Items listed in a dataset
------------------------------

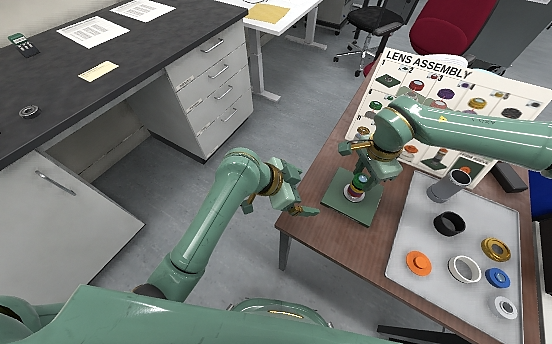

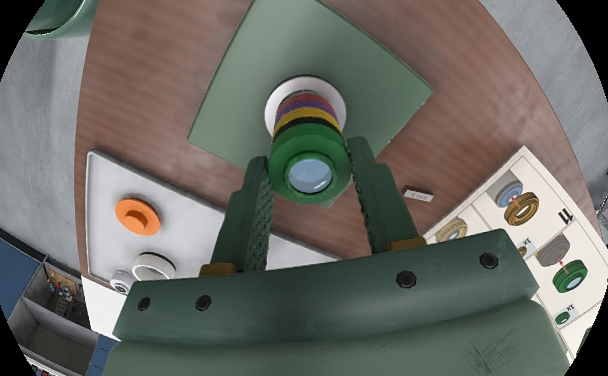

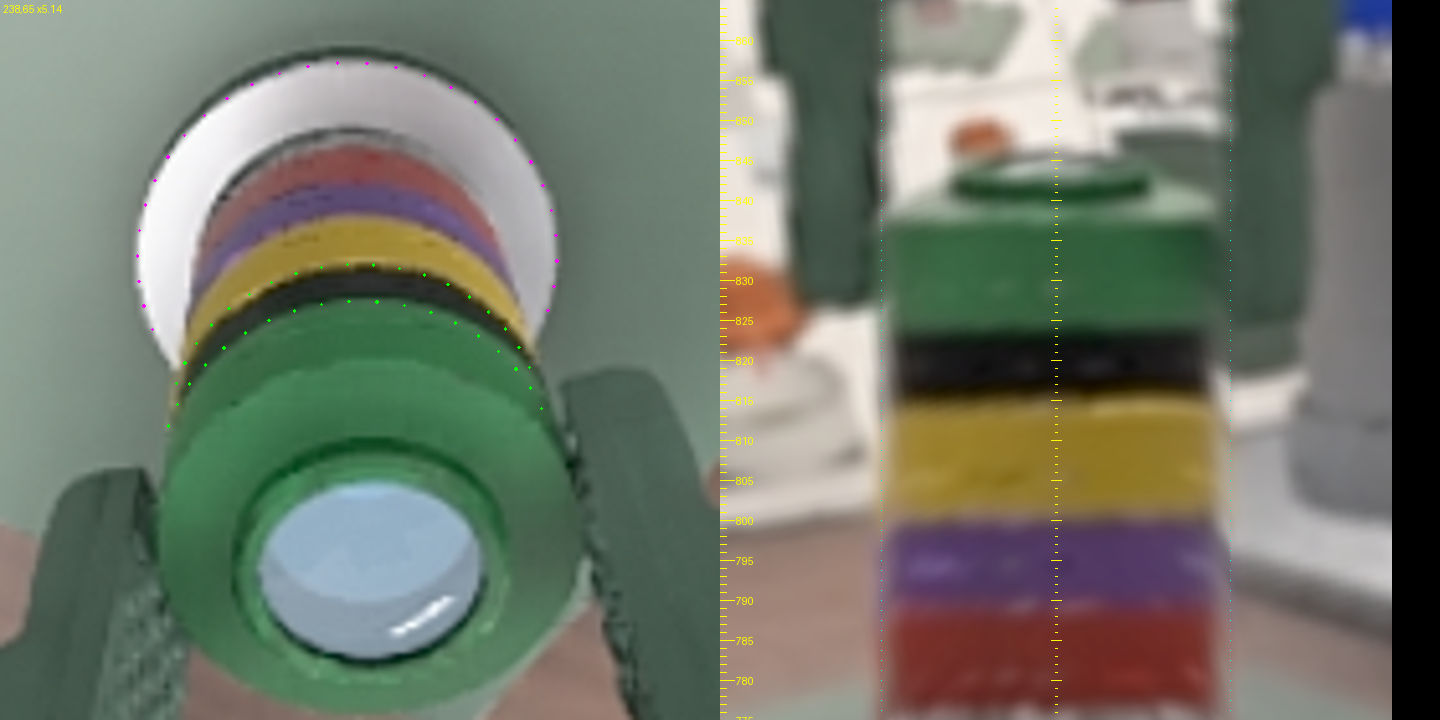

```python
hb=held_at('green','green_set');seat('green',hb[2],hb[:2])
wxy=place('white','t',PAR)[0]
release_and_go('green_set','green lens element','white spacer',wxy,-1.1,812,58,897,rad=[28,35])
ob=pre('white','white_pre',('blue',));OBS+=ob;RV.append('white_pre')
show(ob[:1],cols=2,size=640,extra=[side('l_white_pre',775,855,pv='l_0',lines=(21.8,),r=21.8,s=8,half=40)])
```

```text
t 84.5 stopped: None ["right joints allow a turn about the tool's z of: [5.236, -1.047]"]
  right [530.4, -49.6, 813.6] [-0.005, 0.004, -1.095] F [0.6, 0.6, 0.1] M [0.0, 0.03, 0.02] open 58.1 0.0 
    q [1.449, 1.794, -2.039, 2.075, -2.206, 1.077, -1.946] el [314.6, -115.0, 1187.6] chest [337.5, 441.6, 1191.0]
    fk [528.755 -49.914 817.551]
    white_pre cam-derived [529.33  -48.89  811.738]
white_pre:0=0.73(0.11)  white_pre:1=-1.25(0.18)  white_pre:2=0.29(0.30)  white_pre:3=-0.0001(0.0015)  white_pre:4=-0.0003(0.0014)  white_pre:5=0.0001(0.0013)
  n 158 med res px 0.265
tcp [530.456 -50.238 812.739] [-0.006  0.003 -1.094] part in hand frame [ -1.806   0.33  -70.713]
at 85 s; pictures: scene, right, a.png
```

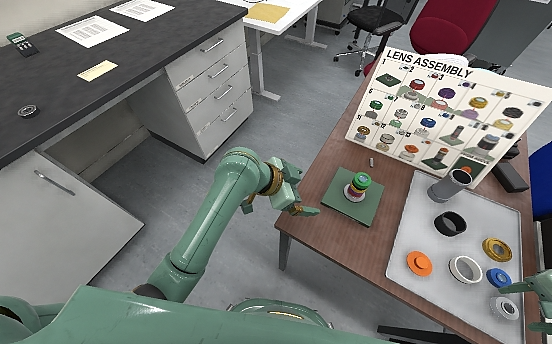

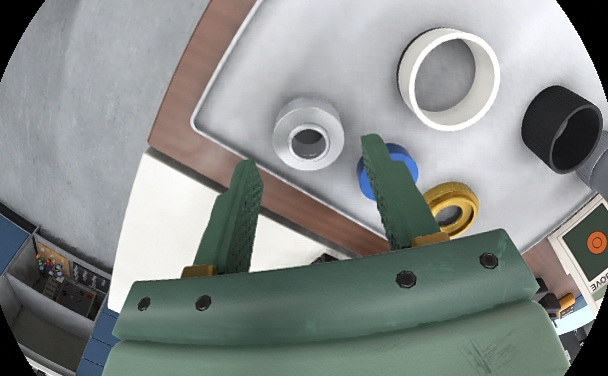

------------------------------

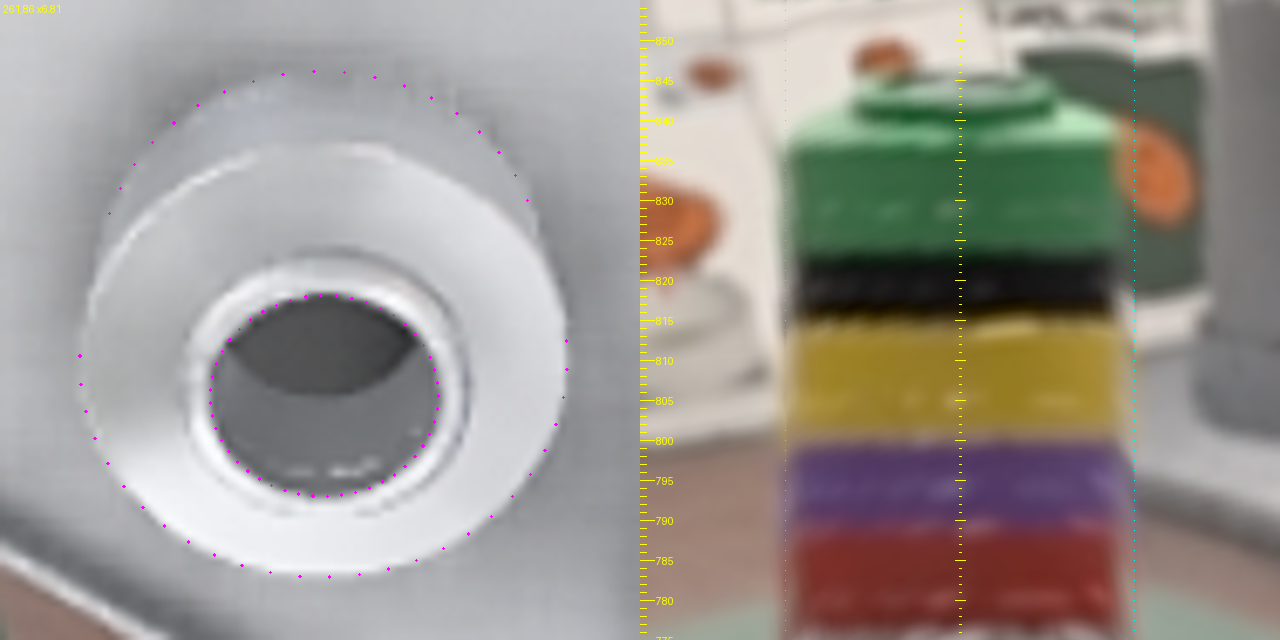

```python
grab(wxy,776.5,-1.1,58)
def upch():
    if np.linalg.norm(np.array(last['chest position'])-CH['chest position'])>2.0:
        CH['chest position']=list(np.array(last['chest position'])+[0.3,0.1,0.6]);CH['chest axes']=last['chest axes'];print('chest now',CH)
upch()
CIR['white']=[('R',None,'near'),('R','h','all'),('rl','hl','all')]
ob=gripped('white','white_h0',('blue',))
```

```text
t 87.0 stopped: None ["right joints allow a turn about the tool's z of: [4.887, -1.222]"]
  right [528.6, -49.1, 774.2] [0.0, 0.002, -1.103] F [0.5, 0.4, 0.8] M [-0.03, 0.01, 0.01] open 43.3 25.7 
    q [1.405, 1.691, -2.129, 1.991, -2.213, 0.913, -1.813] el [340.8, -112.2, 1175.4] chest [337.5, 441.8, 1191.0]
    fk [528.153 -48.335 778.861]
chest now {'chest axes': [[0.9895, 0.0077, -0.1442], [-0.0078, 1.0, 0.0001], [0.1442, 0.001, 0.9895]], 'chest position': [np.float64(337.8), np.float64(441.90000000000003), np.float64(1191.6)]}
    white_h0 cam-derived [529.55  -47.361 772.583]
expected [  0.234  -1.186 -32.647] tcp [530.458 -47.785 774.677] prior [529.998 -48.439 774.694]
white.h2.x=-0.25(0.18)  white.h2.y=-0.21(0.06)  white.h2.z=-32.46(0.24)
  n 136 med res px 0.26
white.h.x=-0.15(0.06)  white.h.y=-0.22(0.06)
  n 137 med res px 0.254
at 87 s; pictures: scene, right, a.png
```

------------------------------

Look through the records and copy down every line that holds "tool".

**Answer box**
t 84.5 stopped: None ["right joints allow a turn about the tool's z of: [5.236, -1.047]"]
t 87.0 stopped: None ["right joints allow a turn about the tool's z of: [4.887, -1.222]"]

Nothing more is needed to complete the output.